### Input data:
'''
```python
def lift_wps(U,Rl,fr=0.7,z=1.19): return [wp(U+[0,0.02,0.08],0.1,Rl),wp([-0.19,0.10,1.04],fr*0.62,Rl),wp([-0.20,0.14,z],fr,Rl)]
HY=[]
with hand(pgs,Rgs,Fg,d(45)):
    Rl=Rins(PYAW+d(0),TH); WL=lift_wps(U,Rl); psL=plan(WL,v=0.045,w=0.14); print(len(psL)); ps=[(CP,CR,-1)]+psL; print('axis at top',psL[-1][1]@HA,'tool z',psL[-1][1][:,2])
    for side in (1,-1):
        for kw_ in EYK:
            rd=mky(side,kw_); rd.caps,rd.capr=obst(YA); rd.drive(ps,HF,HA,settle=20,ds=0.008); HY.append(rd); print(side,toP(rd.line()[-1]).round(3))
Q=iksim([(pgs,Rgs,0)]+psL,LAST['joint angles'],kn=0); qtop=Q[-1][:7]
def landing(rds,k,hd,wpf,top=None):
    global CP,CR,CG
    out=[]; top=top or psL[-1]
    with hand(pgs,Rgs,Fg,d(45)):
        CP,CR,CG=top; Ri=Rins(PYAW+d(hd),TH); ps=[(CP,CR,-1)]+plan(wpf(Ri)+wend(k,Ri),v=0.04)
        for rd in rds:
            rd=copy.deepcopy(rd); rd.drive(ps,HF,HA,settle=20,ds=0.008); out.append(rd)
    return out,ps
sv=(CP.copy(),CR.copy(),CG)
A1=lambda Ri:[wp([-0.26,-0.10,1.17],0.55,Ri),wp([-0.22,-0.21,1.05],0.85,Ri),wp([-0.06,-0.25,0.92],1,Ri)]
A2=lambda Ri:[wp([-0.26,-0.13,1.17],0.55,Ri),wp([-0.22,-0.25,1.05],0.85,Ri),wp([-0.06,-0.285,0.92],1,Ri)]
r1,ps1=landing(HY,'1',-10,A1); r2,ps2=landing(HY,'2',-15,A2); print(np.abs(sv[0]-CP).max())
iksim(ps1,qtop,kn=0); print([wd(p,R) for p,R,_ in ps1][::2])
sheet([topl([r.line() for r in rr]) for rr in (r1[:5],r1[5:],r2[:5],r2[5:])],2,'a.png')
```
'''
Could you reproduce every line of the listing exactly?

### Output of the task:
```python
def lift_wps(U,Rl,fr=0.7,z=1.19): return [wp(U+[0,0.02,0.08],0.1,Rl),wp([-0.19,0.10,1.04],fr*0.62,Rl),wp([-0.20,0.14,z],fr,Rl)]
HY=[]
with hand(pgs,Rgs,Fg,d(45)):
    Rl=Rins(PYAW+d(0),TH); WL=lift_wps(U,Rl); psL=plan(WL,v=0.045,w=0.14); print(len(psL)); ps=[(CP,CR,-1)]+psL; print('axis at top',psL[-1][1]@HA,'tool z',psL[-1][1][:,2])
    for side in (1,-1):
        for kw_ in EYK:
            rd=mky(side,kw_); rd.caps,rd.capr=obst(YA); rd.drive(ps,HF,HA,settle=20,ds=0.008); HY.append(rd); print(side,toP(rd.line()[-1]).round(3))
Q=iksim([(pgs,Rgs,0)]+psL,LAST['joint angles'],kn=0); qtop=Q[-1][:7]
def landing(rds,k,hd,wpf,top=None):
    global CP,CR,CG
    out=[]; top=top or psL[-1]
    with hand(pgs,Rgs,Fg,d(45)):
        CP,CR,CG=top; Ri=Rins(PYAW+d(hd),TH); ps=[(CP,CR,-1)]+plan(wpf(Ri)+wend(k,Ri),v=0.04)
        for rd in rds:
            rd=copy.deepcopy(rd); rd.drive(ps,HF,HA,settle=20,ds=0.008); out.append(rd)
    return out,ps
sv=(CP.copy(),CR.copy(),CG)
A1=lambda Ri:[wp([-0.26,-0.10,1.17],0.55,Ri),wp([-0.22,-0.21,1.05],0.85,Ri),wp([-0.06,-0.25,0.92],1,Ri)]
A2=lambda Ri:[wp([-0.26,-0.13,1.17],0.55,Ri),wp([-0.22,-0.25,1.05],0.85,Ri),wp([-0.06,-0.285,0.92],1,Ri)]
r1,ps1=landing(HY,'1',-10,A1); r2,ps2=landing(HY,'2',-15,A2); print(np.abs(sv[0]-CP).max())
iksim(ps1,qtop,kn=0); print([wd(p,R) for p,R,_ in ps1][::2])
sheet([topl([r.line() for r in rr]) for rr in (r1[:5],r1[5:],r2[:5],r2[5:])],2,'a.png')
```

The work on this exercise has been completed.